The Dublin Castle ‘Brown Bess’ musket

By Lar Joye

Above: Dublin Castle Brown Bess musket. (NMI)

The ‘Brown Bess’ musket was the one used by the British Army from 1720 to 1850. There is no agreement on the origin of the name—maybe from the colour, perhaps a corruption of the German word for gun (buche) or simply a soldier’s nickname. It was not a very effective weapon, firing only three or four times a minute, very inaccurate and liable to foul up. Unlike modern rifles, muskets are loaded from the top of the barrel with a ramrod and rely for firing on a flintlock mechanism which often failed, especially in the rainy conditions of Ireland.
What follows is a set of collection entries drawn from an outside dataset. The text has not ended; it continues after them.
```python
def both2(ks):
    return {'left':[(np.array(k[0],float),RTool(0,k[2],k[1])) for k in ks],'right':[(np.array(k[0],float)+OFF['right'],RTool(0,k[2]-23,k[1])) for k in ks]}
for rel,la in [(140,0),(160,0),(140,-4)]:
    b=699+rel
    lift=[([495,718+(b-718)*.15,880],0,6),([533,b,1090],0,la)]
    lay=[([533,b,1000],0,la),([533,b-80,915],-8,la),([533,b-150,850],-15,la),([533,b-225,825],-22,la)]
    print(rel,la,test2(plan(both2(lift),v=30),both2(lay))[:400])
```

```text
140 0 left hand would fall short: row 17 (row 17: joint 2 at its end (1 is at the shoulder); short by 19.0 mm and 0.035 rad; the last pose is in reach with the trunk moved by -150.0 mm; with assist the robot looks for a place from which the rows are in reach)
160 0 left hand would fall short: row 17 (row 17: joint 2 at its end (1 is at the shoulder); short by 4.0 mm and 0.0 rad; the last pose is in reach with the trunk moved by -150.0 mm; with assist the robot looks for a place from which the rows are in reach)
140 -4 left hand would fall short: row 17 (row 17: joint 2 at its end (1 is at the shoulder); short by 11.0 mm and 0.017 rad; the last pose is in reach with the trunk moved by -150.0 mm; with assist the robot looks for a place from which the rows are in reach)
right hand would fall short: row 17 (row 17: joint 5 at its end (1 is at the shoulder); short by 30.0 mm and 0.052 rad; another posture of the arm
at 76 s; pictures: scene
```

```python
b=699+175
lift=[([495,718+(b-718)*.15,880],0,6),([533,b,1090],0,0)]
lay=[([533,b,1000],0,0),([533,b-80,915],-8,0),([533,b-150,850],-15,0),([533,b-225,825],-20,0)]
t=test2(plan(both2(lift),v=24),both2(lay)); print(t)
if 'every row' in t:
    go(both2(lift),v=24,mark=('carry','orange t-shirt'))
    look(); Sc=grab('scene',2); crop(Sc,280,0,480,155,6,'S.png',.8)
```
While not an effective weapon, it was cheap to manufacture and allowed for the equipping of a large army with very little training. Owing to its limitations, the British Army insisted on their soldiers fighting in ranks and firing volley after volley into the enemy. This may seem strange to us in the 21st century, but the aim was to keep as many bullets in the air as possible while moving towards the enemy, despite the large number of casualties.

In the collections of the National Museum of Ireland there are seven Brown Bess muskets used by the Bank of Ireland supplementary Yeomanry Corps c. 1800 and donated to the Museum in the 1890s. All are stamped ‘Dublin Castle’ but we know very little about them, as the records concerning Dublin-made guns were destroyed in the Four Courts at the outbreak of the Civil War in June 1922.

Recent research in the United States by Erik Goldstein and Stuart Mowbray has shown that over 60,000 of these weapons were sent to America during their War of Independence (1775–83). By checking the markings on surviving muskets in America, we can see that local Dublin gun-makers like Lewis Alley, William Power and the Trulock family made over 60,000 muskets for Dublin Castle. In the British Army twenty regiments used Irish-made muskets during the war, and many have survived following capture by American revolutionaries. Like Irish-made duelling pistols, the Irish-made muskets are different from their English cousins, with several distinctive features. While the original records have been lost, through careful analysis of the surviving weapons we can now start to fill in the gaps in our knowledge about these Irish-made muskets.

Lar Joye is curator of military history at the National Museum of Ireland.

FURTHER READING
E. Goldstein & S. Mowbray, The Brown Bess: an identification guide and illustrated study of Britain’s most famous musket (Woonsocket, 2010).